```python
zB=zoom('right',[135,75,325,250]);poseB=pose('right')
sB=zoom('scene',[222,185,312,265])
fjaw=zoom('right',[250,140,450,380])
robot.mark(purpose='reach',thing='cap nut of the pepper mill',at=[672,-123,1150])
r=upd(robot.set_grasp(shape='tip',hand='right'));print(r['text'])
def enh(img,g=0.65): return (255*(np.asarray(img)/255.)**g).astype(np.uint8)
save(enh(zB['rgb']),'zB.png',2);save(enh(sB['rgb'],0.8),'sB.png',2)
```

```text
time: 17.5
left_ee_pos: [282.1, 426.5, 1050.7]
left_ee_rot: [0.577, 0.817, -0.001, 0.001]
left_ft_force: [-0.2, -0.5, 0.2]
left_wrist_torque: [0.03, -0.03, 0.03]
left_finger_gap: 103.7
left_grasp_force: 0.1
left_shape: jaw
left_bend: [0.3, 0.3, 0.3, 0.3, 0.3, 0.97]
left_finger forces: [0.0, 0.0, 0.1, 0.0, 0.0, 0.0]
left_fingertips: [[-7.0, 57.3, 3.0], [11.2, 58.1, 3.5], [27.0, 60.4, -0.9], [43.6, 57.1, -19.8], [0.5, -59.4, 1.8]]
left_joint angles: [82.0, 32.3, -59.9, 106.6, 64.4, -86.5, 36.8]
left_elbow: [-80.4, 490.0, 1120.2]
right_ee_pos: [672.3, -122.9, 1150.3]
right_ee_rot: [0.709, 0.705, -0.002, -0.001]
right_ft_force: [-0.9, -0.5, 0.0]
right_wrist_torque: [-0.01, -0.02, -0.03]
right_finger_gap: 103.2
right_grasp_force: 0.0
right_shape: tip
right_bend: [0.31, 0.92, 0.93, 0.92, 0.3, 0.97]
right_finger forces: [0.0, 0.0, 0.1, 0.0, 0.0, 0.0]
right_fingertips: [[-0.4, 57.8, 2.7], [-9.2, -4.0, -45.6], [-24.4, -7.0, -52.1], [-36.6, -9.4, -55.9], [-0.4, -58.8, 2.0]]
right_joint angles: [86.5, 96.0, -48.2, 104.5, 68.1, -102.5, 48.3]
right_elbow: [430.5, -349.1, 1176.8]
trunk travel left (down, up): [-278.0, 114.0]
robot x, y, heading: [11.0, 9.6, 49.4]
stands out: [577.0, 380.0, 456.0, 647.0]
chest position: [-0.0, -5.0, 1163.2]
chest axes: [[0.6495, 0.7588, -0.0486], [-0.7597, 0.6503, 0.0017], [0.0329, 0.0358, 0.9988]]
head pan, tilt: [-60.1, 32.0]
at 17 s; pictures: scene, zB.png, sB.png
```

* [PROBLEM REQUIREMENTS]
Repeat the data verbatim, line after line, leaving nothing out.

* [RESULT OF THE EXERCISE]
```python
zB=zoom('right',[135,75,325,250]);poseB=pose('right')
sB=zoom('scene',[222,185,312,265])
fjaw=zoom('right',[250,140,450,380])
robot.mark(purpose='reach',thing='cap nut of the pepper mill',at=[672,-123,1150])
r=upd(robot.set_grasp(shape='tip',hand='right'));print(r['text'])
def enh(img,g=0.65): return (255*(np.asarray(img)/255.)**g).astype(np.uint8)
save(enh(zB['rgb']),'zB.png',2);save(enh(sB['rgb'],0.8),'sB.png',2)
```

```text
time: 17.5
left_ee_pos: [282.1, 426.5, 1050.7]
left_ee_rot: [0.577, 0.817, -0.001, 0.001]
left_ft_force: [-0.2, -0.5, 0.2]
left_wrist_torque: [0.03, -0.03, 0.03]
left_finger_gap: 103.7
left_grasp_force: 0.1
left_shape: jaw
left_bend: [0.3, 0.3, 0.3, 0.3, 0.3, 0.97]
left_finger forces: [0.0, 0.0, 0.1, 0.0, 0.0, 0.0]
left_fingertips: [[-7.0, 57.3, 3.0], [11.2, 58.1, 3.5], [27.0, 60.4, -0.9], [43.6, 57.1, -19.8], [0.5, -59.4, 1.8]]
left_joint angles: [82.0, 32.3, -59.9, 106.6, 64.4, -86.5, 36.8]
left_elbow: [-80.4, 490.0, 1120.2]
right_ee_pos: [672.3, -122.9, 1150.3]
right_ee_rot: [0.709, 0.705, -0.002, -0.001]
right_ft_force: [-0.9, -0.5, 0.0]
right_wrist_torque: [-0.01, -0.02, -0.03]
right_finger_gap: 103.2
right_grasp_force: 0.0
right_shape: tip
right_bend: [0.31, 0.92, 0.93, 0.92, 0.3, 0.97]
right_finger forces: [0.0, 0.0, 0.1, 0.0, 0.0, 0.0]
right_fingertips: [[-0.4, 57.8, 2.7], [-9.2, -4.0, -45.6], [-24.4, -7.0, -52.1], [-36.6, -9.4, -55.9], [-0.4, -58.8, 2.0]]
right_joint angles: [86.5, 96.0, -48.2, 104.5, 68.1, -102.5, 48.3]
right_elbow: [430.5, -349.1, 1176.8]
trunk travel left (down, up): [-278.0, 114.0]
robot x, y, heading: [11.0, 9.6, 49.4]
stands out: [577.0, 380.0, 456.0, 647.0]
chest position: [-0.0, -5.0, 1163.2]
chest axes: [[0.6495, 0.7588, -0.0486], [-0.7597, 0.6503, 0.0017], [0.0329, 0.0358, 0.9988]]
head pan, tilt: [-60.1, 32.0]
at 17 s; pictures: scene, zB.png, sB.png
```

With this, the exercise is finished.